According to the 2022 Benchmark Report, almost all contact center leaders (91%) report that automation is a critical or important priority in the next year. Most (95%) have either already adopted, are implementing now, or are planning to implement automation within the next year.
But the report – a survey of 300+ US-based enterprise contact center leaders – also found that automation is sometimes easier said than done. For many contact centers, the road to automation requires alignment across teams and unanimous enthusiasm within the organization.
Even after determining that automation will benefit customers and agents, there’s still work to be done to navigate common obstacles. Here’s what respondents to the 2022 Benchmark Report cited as their biggest barriers to adopting automation, and key considerations that have allowed contact center leaders to overcome them.
Barrier #1: Cost/budget constraints (49%)
Key Consideration: The transformative impact of Contact Center Automation can quickly dispel budget concerns. By automating tier 1 requests, and reserving live agent time for only the most high-value and complex calls, contact centers can recoup their investment in under six months, according to a Forrester Total Economic Impact Study. In the study, Replicant was found to have eliminated a bottleneck with one food delivery app, which reduced order cancellations and led to an additional $360,000 in revenue over three years.
Barrier #2: Limited IT resources (40%) or desire to build in-house (24%)
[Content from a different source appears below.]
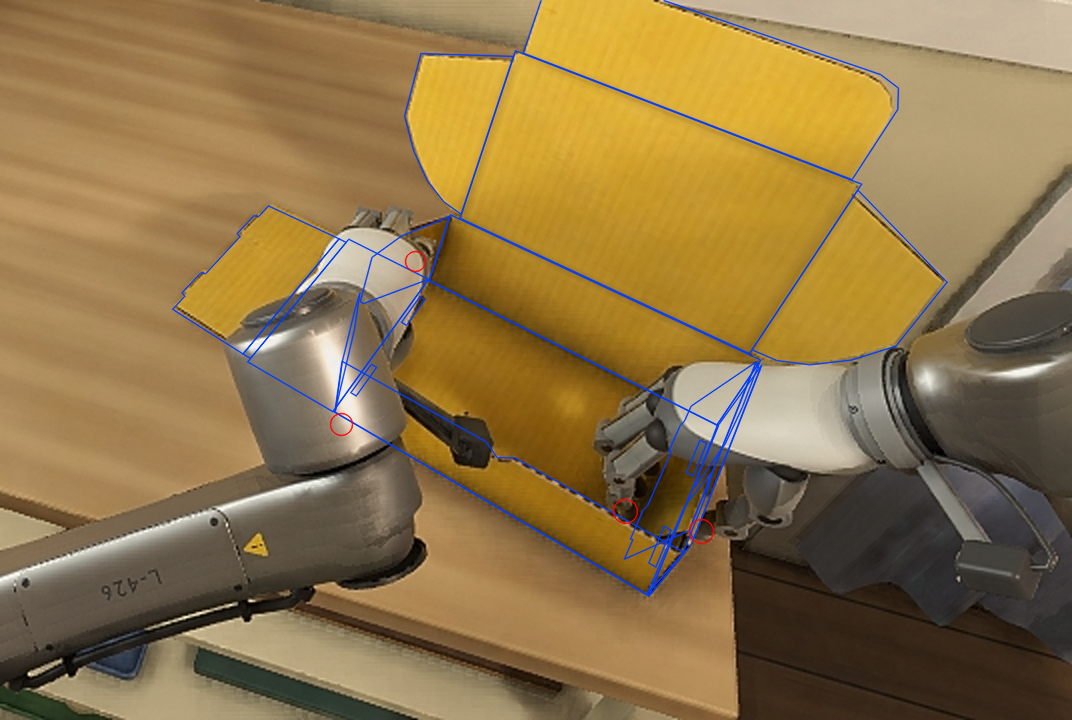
Key Consideration: Unlike CCaaS overhauls and custom designed chatbots, Contact Center Automation requires minimal resources to implement when deploying a solution alongside a knowledgeable provider. On the other hand, building a solution in-house is a highly complex and time-intensive process that requires continual retraining and maintenance to be successful. Often, it requires entire teams of conversation designers, machine learning engineers, and CX experts. For most contact centers, the value of automation is much greater when it is pre-trained on millions of conversations, integration-ready, and able to be deployed in weeks – not months or years.
Barrier #3: Lack of leadership buy-in (32%)
Key Consideration: While a third of respondents cite a lack of corporate buy-in as a barrier to Contact Center Automation, 84% said they see the value and need of the technology. Automation is an effective solution for some of the most pressing contact center challenges today. It’s been shown to dramatically improve customer satisfaction, eliminate wait times, and provide a scalable infrastructure for handling spikes in inbound calls. As automation moves from early majority to late majority status in the next year, those who are able to deploy solutions first will have a distinct advantage over their competitors.
Barrier #4: Unsure how to get started or too complex (23%)
Key Consideration: Although 77% of leaders say they know how to get started and 90% believe automation works, a portion still feel it’s too complex or overwhelming to explore right now. It’s hard to blame them. Contact center transformations like cloud migrations have historically been convoluted, expensive, and slow. But it’s important to make the distinction between Contact Center Automation and wholesale platform changes. A common strategy when deploying automation is to begin with a testbed project. This might be automating a portion of a single contact driver over a single channel, such as 25% of Customer Authentications. Once comfortable, leaders can determine if improvements must be made before adding volume and expanding to more high ROI use cases.
Barrier #5: Don’t have the right skills/team (21%)
Key Consideration: While 79% of respondents feel they have the right skills and team to use automation, just over 20% don’t share that sentiment. When exploring automation solutions, the latter group should place an emphasis on partners who have experience guiding the deployment process from both a technology and business perspective. A solution design cycle should begin with a thorough discovery and documentation of metrics in order to calculate an expected ROI. From there, partners can provide expertise in performing a technology assessment alongside your IT, CCaaS and telephony stakeholders, before using their own conversation design experts to create an automation solution tailored to your brand.
Barrier #6: Skepticism that customers are ready (21%)
Key Consideration: Even though 79% of leaders believe customers are ready for some capacity of automation, it’s reasonable to expect confidence to vary by industry, brand and customer type. However, recent data shows that 71% of people would rather speak to a machine than endure 15 minutes on hold. In addition, the leaps in capabilities that have been made in conversational AI over the past years have greatly expanded the effectiveness of automation across customer segments. Because, a marketplace for older adult wellness products, successfully resolves high-volume, tier 1 calls with a 90% resolution rate across their customer base and has already begun expanding their solution to more channels.